County shouldn’t appeal ballot ruling
As we learned in the Friday, Sept. 6, edition of the Butler Eagle, a three-member Commonwealth Court panel ruled that voters whose mail-in ballots are rejected for a variety of reasons can cast a provisional ballot.
The ruling is in a lawsuit filed by two Butler County voters, Faith Genser and Frank Matis, who had their mail-in ballots rejected during the April Primary Election and then also had the provisional ballots they submitted rejected.
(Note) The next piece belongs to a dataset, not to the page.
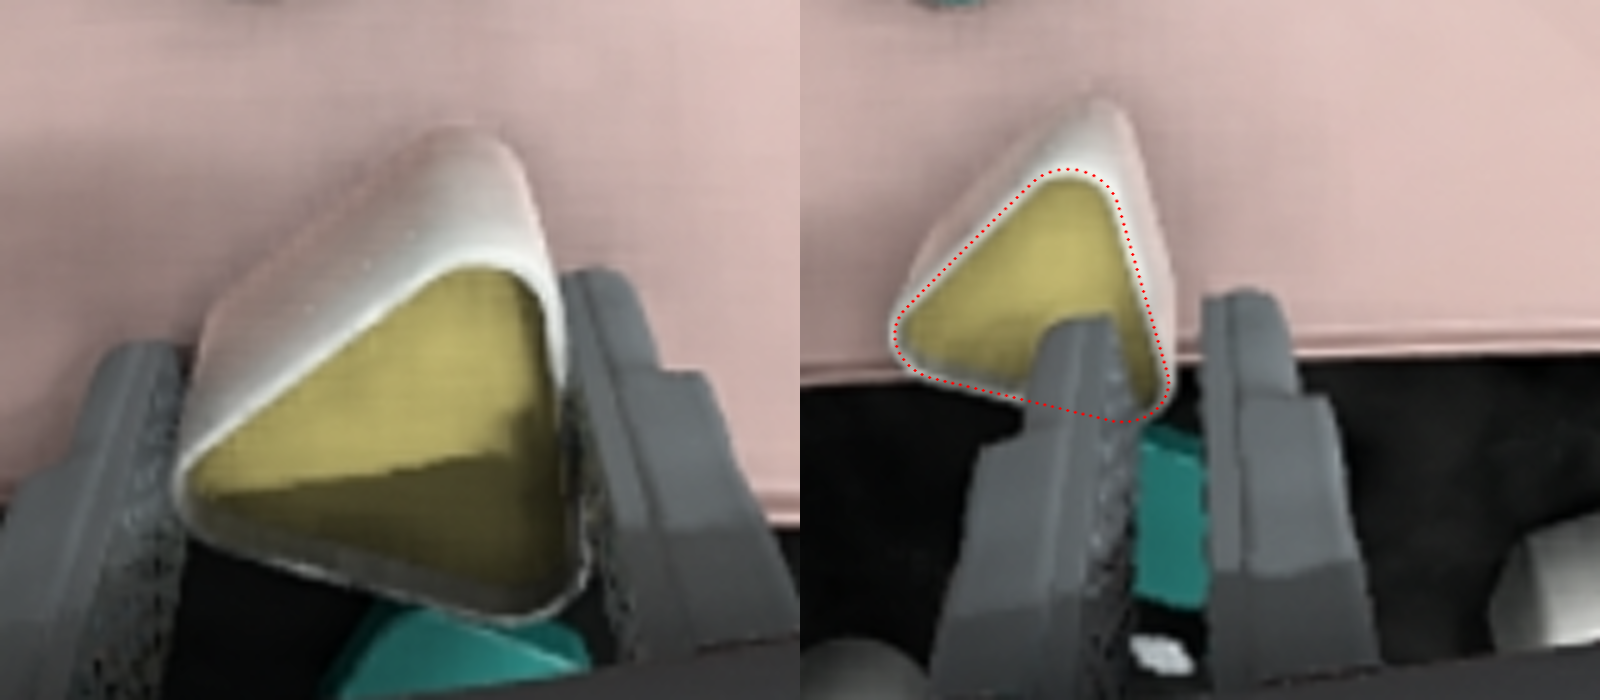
Both Genser and Matis failed to place their mail-in ballots in the blank secrecy envelope as required.
The county Bureau of Elections notified both their mail-in ballots wouldn’t be counted.
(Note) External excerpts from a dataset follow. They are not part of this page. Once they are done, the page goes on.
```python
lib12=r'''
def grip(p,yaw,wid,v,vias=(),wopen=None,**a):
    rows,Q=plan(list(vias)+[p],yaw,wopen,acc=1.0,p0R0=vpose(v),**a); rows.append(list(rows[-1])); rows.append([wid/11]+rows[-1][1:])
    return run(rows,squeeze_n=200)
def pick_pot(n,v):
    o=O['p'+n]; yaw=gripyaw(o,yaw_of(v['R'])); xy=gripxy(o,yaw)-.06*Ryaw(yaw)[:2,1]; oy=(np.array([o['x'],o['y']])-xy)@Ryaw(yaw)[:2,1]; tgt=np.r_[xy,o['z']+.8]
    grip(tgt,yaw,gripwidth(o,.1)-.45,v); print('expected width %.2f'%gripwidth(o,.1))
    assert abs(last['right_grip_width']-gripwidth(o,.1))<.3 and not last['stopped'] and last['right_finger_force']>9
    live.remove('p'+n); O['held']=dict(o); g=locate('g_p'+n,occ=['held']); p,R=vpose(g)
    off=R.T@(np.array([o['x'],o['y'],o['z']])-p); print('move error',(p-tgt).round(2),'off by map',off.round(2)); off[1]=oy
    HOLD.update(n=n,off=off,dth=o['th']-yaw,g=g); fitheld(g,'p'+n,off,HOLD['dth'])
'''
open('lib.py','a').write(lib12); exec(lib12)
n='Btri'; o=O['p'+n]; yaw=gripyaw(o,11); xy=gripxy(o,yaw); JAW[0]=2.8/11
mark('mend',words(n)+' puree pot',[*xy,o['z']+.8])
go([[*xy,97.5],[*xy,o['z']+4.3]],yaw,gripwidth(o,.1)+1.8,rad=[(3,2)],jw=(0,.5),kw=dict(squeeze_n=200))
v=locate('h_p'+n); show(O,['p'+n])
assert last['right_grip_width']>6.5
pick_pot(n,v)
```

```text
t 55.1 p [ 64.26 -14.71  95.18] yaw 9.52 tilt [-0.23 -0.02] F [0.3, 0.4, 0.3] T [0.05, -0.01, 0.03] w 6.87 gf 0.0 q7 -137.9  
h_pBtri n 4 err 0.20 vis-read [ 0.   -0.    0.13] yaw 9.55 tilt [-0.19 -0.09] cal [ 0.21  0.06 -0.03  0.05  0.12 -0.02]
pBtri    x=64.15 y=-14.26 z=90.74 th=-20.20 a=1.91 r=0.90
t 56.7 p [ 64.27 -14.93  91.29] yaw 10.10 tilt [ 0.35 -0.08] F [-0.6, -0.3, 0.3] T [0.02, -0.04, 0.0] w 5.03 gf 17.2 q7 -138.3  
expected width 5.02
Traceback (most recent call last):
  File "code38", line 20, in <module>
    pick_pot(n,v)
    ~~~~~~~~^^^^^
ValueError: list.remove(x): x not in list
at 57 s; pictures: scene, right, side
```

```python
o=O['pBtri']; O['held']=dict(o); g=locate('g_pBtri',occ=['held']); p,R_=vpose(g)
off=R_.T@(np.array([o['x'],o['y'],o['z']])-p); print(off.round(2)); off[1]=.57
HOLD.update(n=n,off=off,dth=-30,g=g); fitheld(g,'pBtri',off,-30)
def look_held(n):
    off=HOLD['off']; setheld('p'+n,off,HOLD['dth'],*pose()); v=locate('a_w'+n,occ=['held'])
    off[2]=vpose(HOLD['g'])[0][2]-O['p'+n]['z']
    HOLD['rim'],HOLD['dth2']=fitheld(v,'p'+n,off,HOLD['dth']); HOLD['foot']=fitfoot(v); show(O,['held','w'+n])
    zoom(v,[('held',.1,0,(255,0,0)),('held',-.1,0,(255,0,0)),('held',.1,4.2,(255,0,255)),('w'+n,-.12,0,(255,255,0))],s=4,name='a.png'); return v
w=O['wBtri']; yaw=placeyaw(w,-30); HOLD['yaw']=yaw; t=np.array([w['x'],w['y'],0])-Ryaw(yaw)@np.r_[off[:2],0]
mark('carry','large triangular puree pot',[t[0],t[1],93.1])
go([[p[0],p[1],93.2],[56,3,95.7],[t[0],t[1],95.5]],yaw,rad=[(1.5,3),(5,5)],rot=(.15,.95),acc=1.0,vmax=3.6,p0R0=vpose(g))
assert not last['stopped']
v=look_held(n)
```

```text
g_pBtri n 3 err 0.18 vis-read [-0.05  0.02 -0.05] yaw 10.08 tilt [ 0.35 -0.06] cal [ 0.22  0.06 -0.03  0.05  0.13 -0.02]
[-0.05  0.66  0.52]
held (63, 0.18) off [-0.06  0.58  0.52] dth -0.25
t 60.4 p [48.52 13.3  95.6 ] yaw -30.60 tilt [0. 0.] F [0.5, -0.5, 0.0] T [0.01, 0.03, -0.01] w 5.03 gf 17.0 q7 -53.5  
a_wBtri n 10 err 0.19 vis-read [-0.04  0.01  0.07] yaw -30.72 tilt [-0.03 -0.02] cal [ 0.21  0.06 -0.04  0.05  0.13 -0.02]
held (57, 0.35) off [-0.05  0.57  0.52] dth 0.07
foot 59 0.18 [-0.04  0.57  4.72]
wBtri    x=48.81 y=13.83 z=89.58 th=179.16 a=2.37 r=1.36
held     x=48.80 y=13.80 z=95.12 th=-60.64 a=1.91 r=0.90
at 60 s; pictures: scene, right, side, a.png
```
Attorneys for the voters had argued that state law allows for a voter to cast a provisional ballot in such cases, an argument the Bureau of Elections and a Common Pleas Court judge rejected.
A higher court has sided with the voters, and while the county has several days to decide whether to file an appeal, we firmly believe they should not.
The rejection of the ballots because they weren’t properly submitted was a reasonable decision. But there is an overriding interest in making sure every eligible voter who wants to cast a ballot has the ability, and that their votes are counted.
Election security matters, but that isn’t the issue in this case. This case is about ensuing access to voting to everyone.
One of the real concerns this situation raised was there is no consistency from county to county about how to cure mail-in ballots that have some kind of error.
This decision offers a statewide standard for ballot curing, something that was sorely needed.